Он остановился и прислушался.
– Собачий лай в тайге за много километров слышен. А мы собачьего лая ни разу за три дня не слышали., 0-го-го! – вдруг во весь голос закричал он.
– Гай-гай-гай! – заголосил и Птуха. Голоса их безответно завязли в чащах. Безмолвно стояла залитая солнцем тайга. Всем стало не по себе.
– Компот дело! – покачал головой мичман. Ночлег капитан скомандовал, когда все вымотались до полного изнеможения. И всех уложил повальный сон. Но Косаговский проснулся спозаранку. Ему больно намяли ребра подстеленные ветки. Солнце еще не вставало, только утренняя молочная синева залила тайгу. Он начал снова укладываться и услышал шаги. Кто-то шел к их ночлегу. Виктор вскочил и увидел подходившего капитана.
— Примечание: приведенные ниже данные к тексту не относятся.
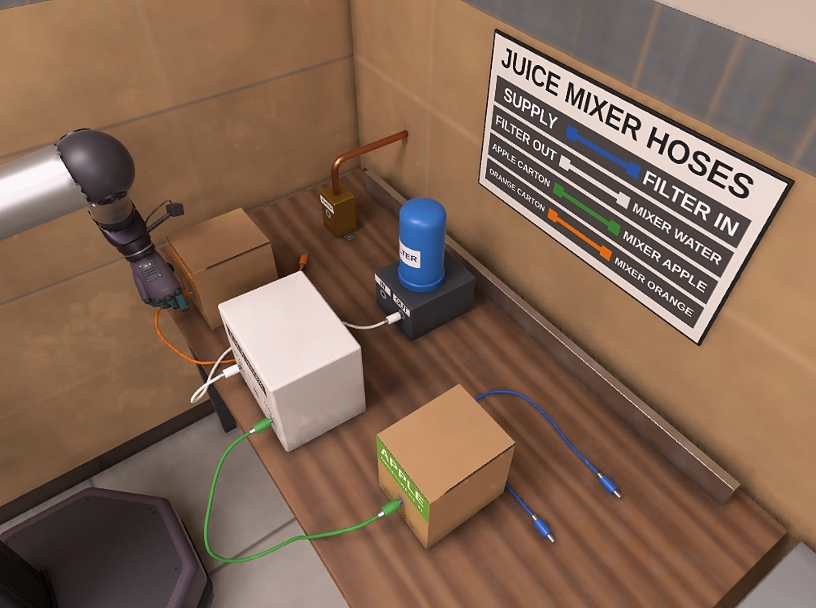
– Что случилось, Степан Васильевич? – обеспокоенно спросил летчик. – Куда вы ходили?
– Все в порядке, спите. Ходил на реку смотреть, на ту самую, около которой мы все время шли. Здесь она большая. Утром начнем плот делать и поплывем. В этом наше спасение. Дальше идти не хватит у нас сил.
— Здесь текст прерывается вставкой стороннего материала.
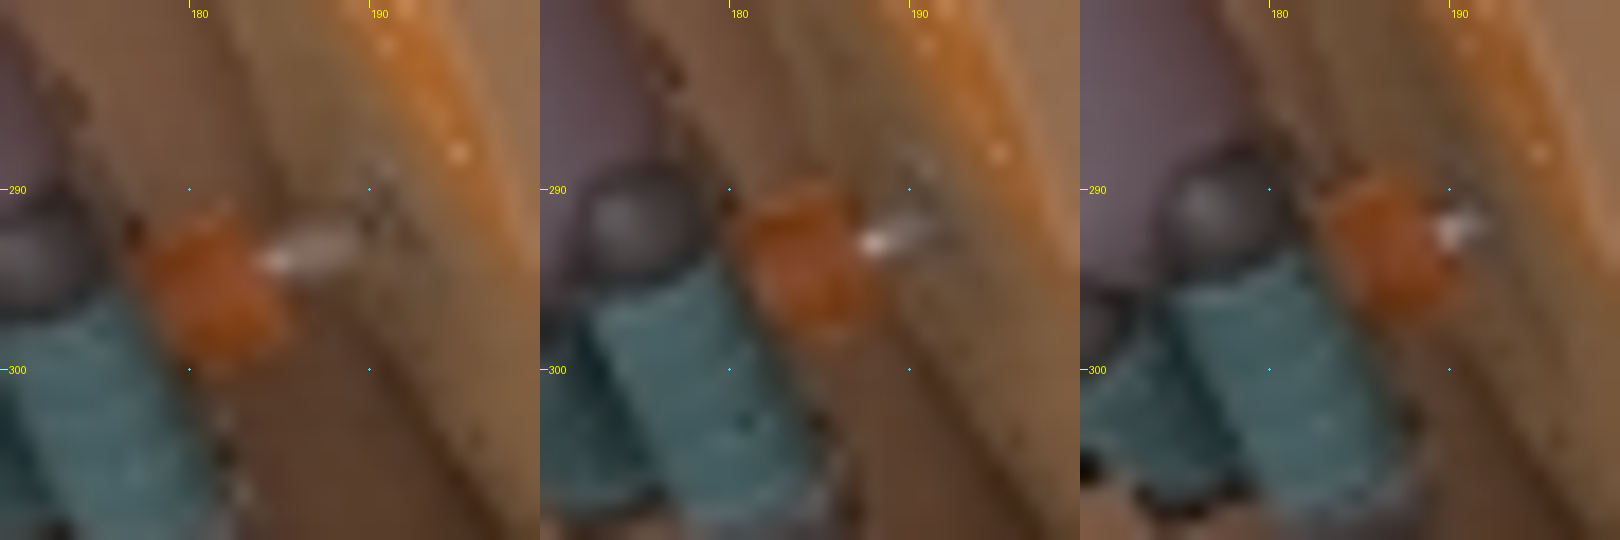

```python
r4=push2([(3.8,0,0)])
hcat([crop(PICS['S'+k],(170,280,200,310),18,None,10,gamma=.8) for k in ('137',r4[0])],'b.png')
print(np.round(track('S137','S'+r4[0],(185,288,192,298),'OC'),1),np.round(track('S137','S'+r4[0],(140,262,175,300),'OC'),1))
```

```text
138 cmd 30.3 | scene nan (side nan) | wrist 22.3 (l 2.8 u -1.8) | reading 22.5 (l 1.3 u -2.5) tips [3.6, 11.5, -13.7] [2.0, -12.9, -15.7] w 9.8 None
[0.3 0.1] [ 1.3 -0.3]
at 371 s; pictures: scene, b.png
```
Виктор прислушался. Где-то близко позванивали и бормотали волны. Похоже было, что говорило несколько человек, и все с разными интонациями: удивленными, злыми, веселыми.
Глава 9
РЕКА
Тунгуска, тихая река,Не выдавай плотовщика.
Э. Багрицкий, «Исследователь»1
Маленький ручеек, выбежавший из озера Чапаева, превратился в могучий поток шириной метров в пятьдесят. Прозрачная литая струя летела в берегах, крутила черно-зеленые водовороты, несла валежник, кусты тальника и высокори, деревья, вывороченные с корнями и землей. Казалось, тронь ее тугую гладь, и вода окажется твердой, скользкой, как полированная сталь.
Работали все. Деревья валил только капитан, так как топор был один. Когда он отдыхал, Косаговский обрубал вершину и сучья. Мичман искал в тайге гибкий молодой ельник и резал его Сережиным ножом, а Сережа таскал ельник к реке.
– Плот – это здорово! – кричал он, блестя глазами. – Читали, дядя Федя, как Том Сойер, Гек Финн и Джо плыли на плоту по Миссисипи? А мы что, хуже их?
Работали весело и жадно. Когда пружинит в работе каждый мускул, когда глубоко дышит грудь и падают на лоб влажные пряди волос, когда нет места в душе унынию и неверию, тогда ничто не страшно.
Повалка и разделка деревьев были закончены. Капитан взялся за самое трудное: начал вырубать в бревнах пазы и вбивать в них длинные жерди – поворники. Ими он скрепил бревна плота. Все остальные в это время скручивали по указке капитана вицы из ельниковых прутьев. Вицами связали бревна, и к полудню плот был готов.